Notre itinéraire comprend Porquerolles, Port-Crau, Port-Grimau, Cannes, les îles de Lerins et le retour sur Toulon en nous arrêtant de nouveau dans les différentes îles. Quelques souvenirs avec Christophe qui nous a chassé une murène entre l'ile Saint Honorat et l'ile Sainte Marguerite. Nous nous faisions une joie de la déguster au dîner ce soir là. Quelle déception, tant la bête était immangeable car bourrée d'arêtes. Mais le souvenir le plus comique étant le sauvetage que nous avons effectué en revenant de Saint Honorat.

Le même bateau qu'Heloise amarré dans le port principal de Porquerolles


Je vous décris le tableau. Nous sommes au près, sur notre tribord un couple de personnes d'un age avancé nous fait des signes désespérés. Nous enclenchons le moteur et affalons les voiles pour faire une manoeuvre d'approche de ces étonnants personnages. Ce couple est sur un voilier mais ils ne savent pas s'en servir. Ce qui est fort problématique car leur moteur vient de les lâcher. Nous lançons un bout pour que le septuagénaire le rattrape avec la gaffe. Au bout de plusieurs essais infructueux, il réussit enfin à s'en emparer. Malgré notre consigne de passer le bout par le chaumard, ils s'y mettent maintenant à deux pour tenir le cordage sans l'attacher nulle part. Le monsieur nous demande alors de les tracter jusqu'au Yachting Club en nous précisant qu'il en est le président. Nous ne relevons pas. Par contre, nous n'en pensons pas moins. Une fois dans le port, il lache le cordage et avec l'inertie l'embarcation se dirige vers une place libre. Nous jetons un dernier regard pour voir qu'ils viennent de perdre leur gaffe dans la mer et qu'un groupe de personnes arrive à leur rescousse. Nous nous éclipsons en abandonnant monsieur le Président à une fin de sortie bien ridicule.

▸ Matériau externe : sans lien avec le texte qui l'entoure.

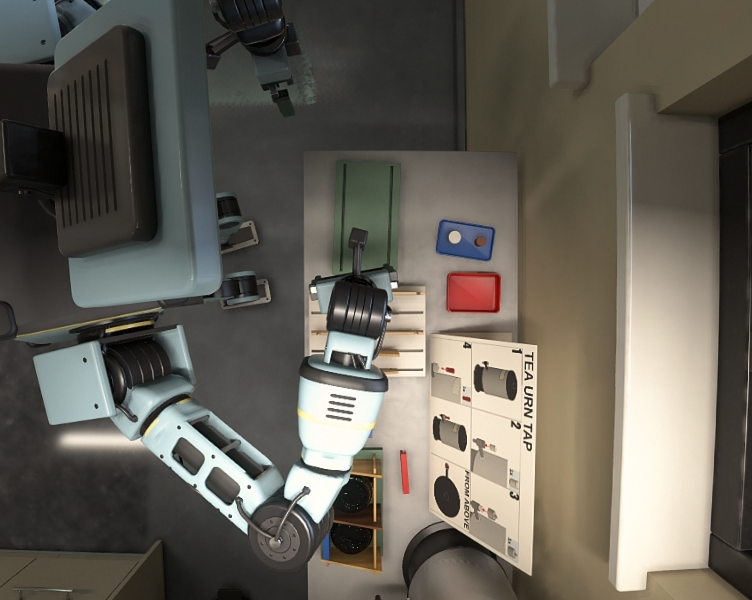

La dernière annecdote significative de notre croisière intervient dans un des derniers jours. Nous sommes au mouillage devant une grande plage de Porquerolles. Nous ne sommes pas les seuls. Une bonne trentaine de bateaux sont à l'arrêt dans notre zone. Christophe décide de partir faire son commandant Cousteau dans les alentours. Il met sa combinaison et s'en va faire un peu d'apnée vers un bloc de rochers. Pendant que leur fils et ma fille jouent, nous entâmons une discussion avec la femme de Christophe. Une poignée de dizaine de minutes passent. Soudain, la police maritime arrive et demande à l'ensemble des bateaux de notre secteur de quitter les lieux.

Nous faisons la sourde oreille et cherchons des yeux Christophe. Il est impossible à repèrer. Nous tentons de discuter avec les policiers mais ils ne sont pas d'humeur. Ils nous expliquent que nous nous trouvons sur une zone de taxifolia. Cette algue tueuse détruit peu à peu l'écosystème méditérranéen en se substituant à la posidonie. Nous n'avons pas le choix. Nous démarrons le moteur et partons plus loin. J'imagine en souriant la tête de Christophe s'il sort la tête de l'eau au moment où son bateau part avec sa femme et son fils...

Cela était vraiment très drôle à part le fait qu'une fois repéré le tueur de murènes, il ne me restait plus qu'à prendre l'annexe et à ramer pour aller le rechercher.

sailing,voile,photo


Des marins privés de mer

Après cette première longue croisière, j'ai laissé passer 2 ans avant d'attaquer cette épique épisode de 2002. L'été 2001, j'ai continué dans des aventures nord-africaines par un petit périple en Tunisie. Mais cela est une autre histoire...

En 2002, nous descendons à Marseille en avion depuis Paris pour rejoindre nos compagnons d'aventure. Nous nous rendons à Toulon pour préparer le bateau et nous occuper de l'avitaillement. La femme de Christophe étant enceinte de 6 mois, une règle d'or est adoptée : nous ne ferons pas de navigation au-delà de force 5. Nous prévoyons cette fois-ci de descendre jusqu'à Barcelone et pour partir dans les meilleurs conditions nous préfèrons attendre un vent favorable. Durant cinq jours le vent vient de l'ouest et la houle est importante.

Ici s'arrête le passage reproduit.